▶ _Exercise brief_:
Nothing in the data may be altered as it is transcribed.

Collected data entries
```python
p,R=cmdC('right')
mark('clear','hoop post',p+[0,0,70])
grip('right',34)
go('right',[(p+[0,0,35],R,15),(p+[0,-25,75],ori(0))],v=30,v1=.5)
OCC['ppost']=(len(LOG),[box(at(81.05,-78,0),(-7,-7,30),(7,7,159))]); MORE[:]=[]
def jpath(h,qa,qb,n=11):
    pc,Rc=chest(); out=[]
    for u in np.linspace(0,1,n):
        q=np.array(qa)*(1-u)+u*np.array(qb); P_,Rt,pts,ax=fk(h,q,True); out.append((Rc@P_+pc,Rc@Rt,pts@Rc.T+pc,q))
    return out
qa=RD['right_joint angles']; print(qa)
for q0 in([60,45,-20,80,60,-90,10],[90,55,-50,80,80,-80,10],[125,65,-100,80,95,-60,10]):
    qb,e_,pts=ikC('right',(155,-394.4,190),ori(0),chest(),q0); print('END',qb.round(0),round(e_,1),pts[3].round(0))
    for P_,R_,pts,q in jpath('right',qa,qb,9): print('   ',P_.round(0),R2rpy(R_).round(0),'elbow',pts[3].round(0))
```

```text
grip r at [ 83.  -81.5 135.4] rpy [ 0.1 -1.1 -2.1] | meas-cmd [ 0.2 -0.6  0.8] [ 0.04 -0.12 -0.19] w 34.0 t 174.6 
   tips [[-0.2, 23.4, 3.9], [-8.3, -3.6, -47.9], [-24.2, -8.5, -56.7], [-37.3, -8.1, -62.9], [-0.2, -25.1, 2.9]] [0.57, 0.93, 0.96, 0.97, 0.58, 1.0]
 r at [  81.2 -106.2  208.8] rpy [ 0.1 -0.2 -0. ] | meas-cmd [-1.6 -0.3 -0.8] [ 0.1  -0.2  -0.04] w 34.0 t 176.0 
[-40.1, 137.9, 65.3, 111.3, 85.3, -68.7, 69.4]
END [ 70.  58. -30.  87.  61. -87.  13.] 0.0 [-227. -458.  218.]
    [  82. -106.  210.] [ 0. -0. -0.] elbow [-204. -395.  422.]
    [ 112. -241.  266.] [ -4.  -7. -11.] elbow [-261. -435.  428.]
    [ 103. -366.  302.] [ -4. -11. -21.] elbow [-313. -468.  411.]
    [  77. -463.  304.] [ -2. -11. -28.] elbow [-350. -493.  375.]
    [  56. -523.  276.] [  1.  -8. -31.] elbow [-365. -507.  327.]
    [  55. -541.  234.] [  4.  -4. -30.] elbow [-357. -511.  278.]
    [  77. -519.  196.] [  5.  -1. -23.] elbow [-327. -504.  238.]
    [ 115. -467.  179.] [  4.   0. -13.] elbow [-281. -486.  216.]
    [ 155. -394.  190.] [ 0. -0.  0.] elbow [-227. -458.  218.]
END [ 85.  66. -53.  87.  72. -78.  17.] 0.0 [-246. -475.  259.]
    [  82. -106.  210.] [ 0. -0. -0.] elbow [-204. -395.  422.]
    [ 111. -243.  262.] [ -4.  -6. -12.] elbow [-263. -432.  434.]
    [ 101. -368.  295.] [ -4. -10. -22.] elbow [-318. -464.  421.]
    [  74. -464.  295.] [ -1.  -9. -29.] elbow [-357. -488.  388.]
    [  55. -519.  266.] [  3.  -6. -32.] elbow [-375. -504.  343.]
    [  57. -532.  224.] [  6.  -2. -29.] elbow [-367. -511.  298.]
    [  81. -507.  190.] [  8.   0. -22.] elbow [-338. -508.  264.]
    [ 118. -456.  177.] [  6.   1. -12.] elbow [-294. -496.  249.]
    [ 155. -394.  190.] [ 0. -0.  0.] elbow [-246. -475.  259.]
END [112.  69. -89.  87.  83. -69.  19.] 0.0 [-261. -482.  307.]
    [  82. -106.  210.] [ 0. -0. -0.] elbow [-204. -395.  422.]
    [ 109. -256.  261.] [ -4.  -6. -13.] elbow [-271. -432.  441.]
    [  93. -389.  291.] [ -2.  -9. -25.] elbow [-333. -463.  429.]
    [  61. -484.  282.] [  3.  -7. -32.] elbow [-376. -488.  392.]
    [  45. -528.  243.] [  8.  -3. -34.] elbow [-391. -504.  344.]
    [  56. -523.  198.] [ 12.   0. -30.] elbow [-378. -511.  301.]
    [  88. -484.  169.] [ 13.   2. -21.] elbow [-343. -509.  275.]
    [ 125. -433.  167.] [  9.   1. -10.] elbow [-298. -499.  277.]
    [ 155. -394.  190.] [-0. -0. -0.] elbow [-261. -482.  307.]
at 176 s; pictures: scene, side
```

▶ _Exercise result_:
```python
p,R=cmdC('right')
mark('clear','hoop post',p+[0,0,70])
grip('right',34)
go('right',[(p+[0,0,35],R,15),(p+[0,-25,75],ori(0))],v=30,v1=.5)
OCC['ppost']=(len(LOG),[box(at(81.05,-78,0),(-7,-7,30),(7,7,159))]); MORE[:]=[]
def jpath(h,qa,qb,n=11):
    pc,Rc=chest(); out=[]
    for u in np.linspace(0,1,n):
        q=np.array(qa)*(1-u)+u*np.array(qb); P_,Rt,pts,ax=fk(h,q,True); out.append((Rc@P_+pc,Rc@Rt,pts@Rc.T+pc,q))
    return out
qa=RD['right_joint angles']; print(qa)
for q0 in([60,45,-20,80,60,-90,10],[90,55,-50,80,80,-80,10],[125,65,-100,80,95,-60,10]):
    qb,e_,pts=ikC('right',(155,-394.4,190),ori(0),chest(),q0); print('END',qb.round(0),round(e_,1),pts[3].round(0))
    for P_,R_,pts,q in jpath('right',qa,qb,9): print('   ',P_.round(0),R2rpy(R_).round(0),'elbow',pts[3].round(0))
```

```text
grip r at [ 83.  -81.5 135.4] rpy [ 0.1 -1.1 -2.1] | meas-cmd [ 0.2 -0.6  0.8] [ 0.04 -0.12 -0.19] w 34.0 t 174.6 
   tips [[-0.2, 23.4, 3.9], [-8.3, -3.6, -47.9], [-24.2, -8.5, -56.7], [-37.3, -8.1, -62.9], [-0.2, -25.1, 2.9]] [0.57, 0.93, 0.96, 0.97, 0.58, 1.0]
 r at [  81.2 -106.2  208.8] rpy [ 0.1 -0.2 -0. ] | meas-cmd [-1.6 -0.3 -0.8] [ 0.1  -0.2  -0.04] w 34.0 t 176.0 
[-40.1, 137.9, 65.3, 111.3, 85.3, -68.7, 69.4]
END [ 70.  58. -30.  87.  61. -87.  13.] 0.0 [-227. -458.  218.]
    [  82. -106.  210.] [ 0. -0. -0.] elbow [-204. -395.  422.]
    [ 112. -241.  266.] [ -4.  -7. -11.] elbow [-261. -435.  428.]
    [ 103. -366.  302.] [ -4. -11. -21.] elbow [-313. -468.  411.]
    [  77. -463.  304.] [ -2. -11. -28.] elbow [-350. -493.  375.]
    [  56. -523.  276.] [  1.  -8. -31.] elbow [-365. -507.  327.]
    [  55. -541.  234.] [  4.  -4. -30.] elbow [-357. -511.  278.]
    [  77. -519.  196.] [  5.  -1. -23.] elbow [-327. -504.  238.]
    [ 115. -467.  179.] [  4.   0. -13.] elbow [-281. -486.  216.]
    [ 155. -394.  190.] [ 0. -0.  0.] elbow [-227. -458.  218.]
END [ 85.  66. -53.  87.  72. -78.  17.] 0.0 [-246. -475.  259.]
    [  82. -106.  210.] [ 0. -0. -0.] elbow [-204. -395.  422.]
    [ 111. -243.  262.] [ -4.  -6. -12.] elbow [-263. -432.  434.]
    [ 101. -368.  295.] [ -4. -10. -22.] elbow [-318. -464.  421.]
    [  74. -464.  295.] [ -1.  -9. -29.] elbow [-357. -488.  388.]
    [  55. -519.  266.] [  3.  -6. -32.] elbow [-375. -504.  343.]
    [  57. -532.  224.] [  6.  -2. -29.] elbow [-367. -511.  298.]
    [  81. -507.  190.] [  8.   0. -22.] elbow [-338. -508.  264.]
    [ 118. -456.  177.] [  6.   1. -12.] elbow [-294. -496.  249.]
    [ 155. -394.  190.] [ 0. -0.  0.] elbow [-246. -475.  259.]
END [112.  69. -89.  87.  83. -69.  19.] 0.0 [-261. -482.  307.]
    [  82. -106.  210.] [ 0. -0. -0.] elbow [-204. -395.  422.]
    [ 109. -256.  261.] [ -4.  -6. -13.] elbow [-271. -432.  441.]
    [  93. -389.  291.] [ -2.  -9. -25.] elbow [-333. -463.  429.]
    [  61. -484.  282.] [  3.  -7. -32.] elbow [-376. -488.  392.]
    [  45. -528.  243.] [  8.  -3. -34.] elbow [-391. -504.  344.]
    [  56. -523.  198.] [ 12.   0. -30.] elbow [-378. -511.  301.]
    [  88. -484.  169.] [ 13.   2. -21.] elbow [-343. -509.  275.]
    [ 125. -433.  167.] [  9.   1. -10.] elbow [-298. -499.  277.]
    [ 155. -394.  190.] [-0. -0. -0.] elbow [-261. -482.  307.]
at 176 s; pictures: scene, side
```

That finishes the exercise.